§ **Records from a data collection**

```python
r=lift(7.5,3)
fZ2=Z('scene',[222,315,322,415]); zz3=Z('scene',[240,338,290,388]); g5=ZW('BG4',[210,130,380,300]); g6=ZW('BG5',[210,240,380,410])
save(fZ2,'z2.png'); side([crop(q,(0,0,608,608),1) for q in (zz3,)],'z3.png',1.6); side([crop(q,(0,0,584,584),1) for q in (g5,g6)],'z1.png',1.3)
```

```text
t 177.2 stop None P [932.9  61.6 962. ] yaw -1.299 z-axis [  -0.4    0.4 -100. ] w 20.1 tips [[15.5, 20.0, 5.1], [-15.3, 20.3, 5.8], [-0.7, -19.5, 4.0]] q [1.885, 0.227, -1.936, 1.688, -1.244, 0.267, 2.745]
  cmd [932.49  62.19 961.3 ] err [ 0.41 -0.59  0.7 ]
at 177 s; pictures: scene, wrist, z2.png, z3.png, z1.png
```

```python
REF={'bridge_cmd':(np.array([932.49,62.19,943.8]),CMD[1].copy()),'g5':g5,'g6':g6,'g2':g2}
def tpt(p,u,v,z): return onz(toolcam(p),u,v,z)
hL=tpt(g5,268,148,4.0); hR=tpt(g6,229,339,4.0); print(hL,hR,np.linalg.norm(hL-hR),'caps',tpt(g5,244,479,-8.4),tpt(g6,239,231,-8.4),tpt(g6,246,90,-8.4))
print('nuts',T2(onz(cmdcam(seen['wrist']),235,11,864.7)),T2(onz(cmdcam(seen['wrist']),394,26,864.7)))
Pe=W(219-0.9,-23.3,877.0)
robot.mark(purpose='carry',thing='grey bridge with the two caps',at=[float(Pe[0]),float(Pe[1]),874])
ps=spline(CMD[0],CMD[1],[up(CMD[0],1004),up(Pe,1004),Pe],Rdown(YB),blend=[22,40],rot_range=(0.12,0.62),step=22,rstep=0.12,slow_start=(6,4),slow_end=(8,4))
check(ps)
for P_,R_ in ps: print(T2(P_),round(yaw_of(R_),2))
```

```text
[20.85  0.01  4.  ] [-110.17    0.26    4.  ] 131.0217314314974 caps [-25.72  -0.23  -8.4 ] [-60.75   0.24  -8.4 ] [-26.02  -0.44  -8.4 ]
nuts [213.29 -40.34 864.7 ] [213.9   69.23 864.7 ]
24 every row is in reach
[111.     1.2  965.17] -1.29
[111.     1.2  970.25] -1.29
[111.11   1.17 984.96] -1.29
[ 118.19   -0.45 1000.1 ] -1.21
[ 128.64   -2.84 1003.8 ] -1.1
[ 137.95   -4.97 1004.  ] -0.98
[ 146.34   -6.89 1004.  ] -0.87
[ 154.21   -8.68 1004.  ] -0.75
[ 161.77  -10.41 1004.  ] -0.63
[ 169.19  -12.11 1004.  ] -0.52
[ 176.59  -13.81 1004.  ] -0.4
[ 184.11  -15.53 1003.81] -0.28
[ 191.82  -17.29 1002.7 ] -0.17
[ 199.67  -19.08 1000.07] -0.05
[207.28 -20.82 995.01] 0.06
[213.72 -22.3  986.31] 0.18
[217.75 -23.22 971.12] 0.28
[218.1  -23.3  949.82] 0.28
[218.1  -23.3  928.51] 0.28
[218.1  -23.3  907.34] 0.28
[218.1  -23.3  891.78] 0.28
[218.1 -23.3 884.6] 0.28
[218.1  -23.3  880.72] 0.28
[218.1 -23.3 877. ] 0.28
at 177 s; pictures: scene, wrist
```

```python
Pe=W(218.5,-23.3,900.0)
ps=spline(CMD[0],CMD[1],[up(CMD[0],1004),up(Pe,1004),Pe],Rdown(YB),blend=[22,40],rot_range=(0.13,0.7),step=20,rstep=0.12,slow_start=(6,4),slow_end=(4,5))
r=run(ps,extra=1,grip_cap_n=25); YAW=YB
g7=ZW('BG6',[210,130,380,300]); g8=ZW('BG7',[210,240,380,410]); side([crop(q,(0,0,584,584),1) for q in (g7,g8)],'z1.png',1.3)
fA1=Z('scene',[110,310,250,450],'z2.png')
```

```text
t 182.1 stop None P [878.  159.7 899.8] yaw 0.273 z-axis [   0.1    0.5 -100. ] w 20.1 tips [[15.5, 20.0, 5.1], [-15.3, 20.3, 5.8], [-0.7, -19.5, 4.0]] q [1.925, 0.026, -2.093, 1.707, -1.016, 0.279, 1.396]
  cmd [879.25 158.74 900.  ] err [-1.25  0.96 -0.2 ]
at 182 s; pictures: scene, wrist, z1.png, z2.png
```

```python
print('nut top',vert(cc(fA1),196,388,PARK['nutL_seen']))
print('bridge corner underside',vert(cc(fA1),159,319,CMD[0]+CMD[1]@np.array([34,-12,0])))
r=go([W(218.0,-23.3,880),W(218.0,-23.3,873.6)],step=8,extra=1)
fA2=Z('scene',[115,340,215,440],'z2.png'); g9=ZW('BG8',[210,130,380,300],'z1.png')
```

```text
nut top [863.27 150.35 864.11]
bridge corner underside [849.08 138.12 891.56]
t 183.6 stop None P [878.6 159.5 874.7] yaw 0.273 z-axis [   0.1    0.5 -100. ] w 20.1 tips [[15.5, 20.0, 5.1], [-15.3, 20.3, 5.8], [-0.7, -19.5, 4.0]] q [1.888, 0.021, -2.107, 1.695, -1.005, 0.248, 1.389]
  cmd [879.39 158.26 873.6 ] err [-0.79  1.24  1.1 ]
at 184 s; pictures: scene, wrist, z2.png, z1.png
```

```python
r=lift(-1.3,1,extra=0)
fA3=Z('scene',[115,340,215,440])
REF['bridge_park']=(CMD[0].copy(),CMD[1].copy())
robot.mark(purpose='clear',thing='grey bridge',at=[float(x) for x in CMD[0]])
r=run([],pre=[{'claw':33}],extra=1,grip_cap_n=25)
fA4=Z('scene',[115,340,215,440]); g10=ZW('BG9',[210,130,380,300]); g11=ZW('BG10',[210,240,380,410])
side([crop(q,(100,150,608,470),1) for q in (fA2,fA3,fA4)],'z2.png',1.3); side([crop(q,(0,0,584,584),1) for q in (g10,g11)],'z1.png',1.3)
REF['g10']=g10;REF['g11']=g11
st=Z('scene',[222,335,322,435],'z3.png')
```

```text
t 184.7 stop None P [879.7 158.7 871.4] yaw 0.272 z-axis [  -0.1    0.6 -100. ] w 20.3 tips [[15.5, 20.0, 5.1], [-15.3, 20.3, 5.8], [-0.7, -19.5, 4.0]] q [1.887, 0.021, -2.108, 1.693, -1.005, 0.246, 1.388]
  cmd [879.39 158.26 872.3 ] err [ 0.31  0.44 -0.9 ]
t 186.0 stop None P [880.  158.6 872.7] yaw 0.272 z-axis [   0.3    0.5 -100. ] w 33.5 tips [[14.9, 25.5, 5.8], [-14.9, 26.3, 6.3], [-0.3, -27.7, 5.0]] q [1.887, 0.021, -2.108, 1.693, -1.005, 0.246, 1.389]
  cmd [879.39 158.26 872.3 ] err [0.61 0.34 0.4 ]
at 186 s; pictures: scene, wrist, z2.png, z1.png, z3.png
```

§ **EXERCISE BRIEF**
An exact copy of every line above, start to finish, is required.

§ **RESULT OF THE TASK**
```python
r=lift(7.5,3)
fZ2=Z('scene',[222,315,322,415]); zz3=Z('scene',[240,338,290,388]); g5=ZW('BG4',[210,130,380,300]); g6=ZW('BG5',[210,240,380,410])
save(fZ2,'z2.png'); side([crop(q,(0,0,608,608),1) for q in (zz3,)],'z3.png',1.6); side([crop(q,(0,0,584,584),1) for q in (g5,g6)],'z1.png',1.3)
```

```text
t 177.2 stop None P [932.9  61.6 962. ] yaw -1.299 z-axis [  -0.4    0.4 -100. ] w 20.1 tips [[15.5, 20.0, 5.1], [-15.3, 20.3, 5.8], [-0.7, -19.5, 4.0]] q [1.885, 0.227, -1.936, 1.688, -1.244, 0.267, 2.745]
  cmd [932.49  62.19 961.3 ] err [ 0.41 -0.59  0.7 ]
at 177 s; pictures: scene, wrist, z2.png, z3.png, z1.png
```

```python
REF={'bridge_cmd':(np.array([932.49,62.19,943.8]),CMD[1].copy()),'g5':g5,'g6':g6,'g2':g2}
def tpt(p,u,v,z): return onz(toolcam(p),u,v,z)
hL=tpt(g5,268,148,4.0); hR=tpt(g6,229,339,4.0); print(hL,hR,np.linalg.norm(hL-hR),'caps',tpt(g5,244,479,-8.4),tpt(g6,239,231,-8.4),tpt(g6,246,90,-8.4))
print('nuts',T2(onz(cmdcam(seen['wrist']),235,11,864.7)),T2(onz(cmdcam(seen['wrist']),394,26,864.7)))
Pe=W(219-0.9,-23.3,877.0)
robot.mark(purpose='carry',thing='grey bridge with the two caps',at=[float(Pe[0]),float(Pe[1]),874])
ps=spline(CMD[0],CMD[1],[up(CMD[0],1004),up(Pe,1004),Pe],Rdown(YB),blend=[22,40],rot_range=(0.12,0.62),step=22,rstep=0.12,slow_start=(6,4),slow_end=(8,4))
check(ps)
for P_,R_ in ps: print(T2(P_),round(yaw_of(R_),2))
```

```text
[20.85  0.01  4.  ] [-110.17    0.26    4.  ] 131.0217314314974 caps [-25.72  -0.23  -8.4 ] [-60.75   0.24  -8.4 ] [-26.02  -0.44  -8.4 ]
nuts [213.29 -40.34 864.7 ] [213.9   69.23 864.7 ]
24 every row is in reach
[111.     1.2  965.17] -1.29
[111.     1.2  970.25] -1.29
[111.11   1.17 984.96] -1.29
[ 118.19   -0.45 1000.1 ] -1.21
[ 128.64   -2.84 1003.8 ] -1.1
[ 137.95   -4.97 1004.  ] -0.98
[ 146.34   -6.89 1004.  ] -0.87
[ 154.21   -8.68 1004.  ] -0.75
[ 161.77  -10.41 1004.  ] -0.63
[ 169.19  -12.11 1004.  ] -0.52
[ 176.59  -13.81 1004.  ] -0.4
[ 184.11  -15.53 1003.81] -0.28
[ 191.82  -17.29 1002.7 ] -0.17
[ 199.67  -19.08 1000.07] -0.05
[207.28 -20.82 995.01] 0.06
[213.72 -22.3  986.31] 0.18
[217.75 -23.22 971.12] 0.28
[218.1  -23.3  949.82] 0.28
[218.1  -23.3  928.51] 0.28
[218.1  -23.3  907.34] 0.28
[218.1  -23.3  891.78] 0.28
[218.1 -23.3 884.6] 0.28
[218.1  -23.3  880.72] 0.28
[218.1 -23.3 877. ] 0.28
at 177 s; pictures: scene, wrist
```

```python
Pe=W(218.5,-23.3,900.0)
ps=spline(CMD[0],CMD[1],[up(CMD[0],1004),up(Pe,1004),Pe],Rdown(YB),blend=[22,40],rot_range=(0.13,0.7),step=20,rstep=0.12,slow_start=(6,4),slow_end=(4,5))
r=run(ps,extra=1,grip_cap_n=25); YAW=YB
g7=ZW('BG6',[210,130,380,300]); g8=ZW('BG7',[210,240,380,410]); side([crop(q,(0,0,584,584),1) for q in (g7,g8)],'z1.png',1.3)
fA1=Z('scene',[110,310,250,450],'z2.png')
```

```text
t 182.1 stop None P [878.  159.7 899.8] yaw 0.273 z-axis [   0.1    0.5 -100. ] w 20.1 tips [[15.5, 20.0, 5.1], [-15.3, 20.3, 5.8], [-0.7, -19.5, 4.0]] q [1.925, 0.026, -2.093, 1.707, -1.016, 0.279, 1.396]
  cmd [879.25 158.74 900.  ] err [-1.25  0.96 -0.2 ]
at 182 s; pictures: scene, wrist, z1.png, z2.png
```

```python
print('nut top',vert(cc(fA1),196,388,PARK['nutL_seen']))
print('bridge corner underside',vert(cc(fA1),159,319,CMD[0]+CMD[1]@np.array([34,-12,0])))
r=go([W(218.0,-23.3,880),W(218.0,-23.3,873.6)],step=8,extra=1)
fA2=Z('scene',[115,340,215,440],'z2.png'); g9=ZW('BG8',[210,130,380,300],'z1.png')
```

```text
nut top [863.27 150.35 864.11]
bridge corner underside [849.08 138.12 891.56]
t 183.6 stop None P [878.6 159.5 874.7] yaw 0.273 z-axis [   0.1    0.5 -100. ] w 20.1 tips [[15.5, 20.0, 5.1], [-15.3, 20.3, 5.8], [-0.7, -19.5, 4.0]] q [1.888, 0.021, -2.107, 1.695, -1.005, 0.248, 1.389]
  cmd [879.39 158.26 873.6 ] err [-0.79  1.24  1.1 ]
at 184 s; pictures: scene, wrist, z2.png, z1.png
```

```python
r=lift(-1.3,1,extra=0)
fA3=Z('scene',[115,340,215,440])
REF['bridge_park']=(CMD[0].copy(),CMD[1].copy())
robot.mark(purpose='clear',thing='grey bridge',at=[float(x) for x in CMD[0]])
r=run([],pre=[{'claw':33}],extra=1,grip_cap_n=25)
fA4=Z('scene',[115,340,215,440]); g10=ZW('BG9',[210,130,380,300]); g11=ZW('BG10',[210,240,380,410])
side([crop(q,(100,150,608,470),1) for q in (fA2,fA3,fA4)],'z2.png',1.3); side([crop(q,(0,0,584,584),1) for q in (g10,g11)],'z1.png',1.3)
REF['g10']=g10;REF['g11']=g11
st=Z('scene',[222,335,322,435],'z3.png')
```

```text
t 184.7 stop None P [879.7 158.7 871.4] yaw 0.272 z-axis [  -0.1    0.6 -100. ] w 20.3 tips [[15.5, 20.0, 5.1], [-15.3, 20.3, 5.8], [-0.7, -19.5, 4.0]] q [1.887, 0.021, -2.108, 1.693, -1.005, 0.246, 1.388]
  cmd [879.39 158.26 872.3 ] err [ 0.31  0.44 -0.9 ]
t 186.0 stop None P [880.  158.6 872.7] yaw 0.272 z-axis [   0.3    0.5 -100. ] w 33.5 tips [[14.9, 25.5, 5.8], [-14.9, 26.3, 6.3], [-0.3, -27.7, 5.0]] q [1.887, 0.021, -2.108, 1.693, -1.005, 0.246, 1.389]
  cmd [879.39 158.26 872.3 ] err [0.61 0.34 0.4 ]
at 186 s; pictures: scene, wrist, z2.png, z1.png, z3.png
```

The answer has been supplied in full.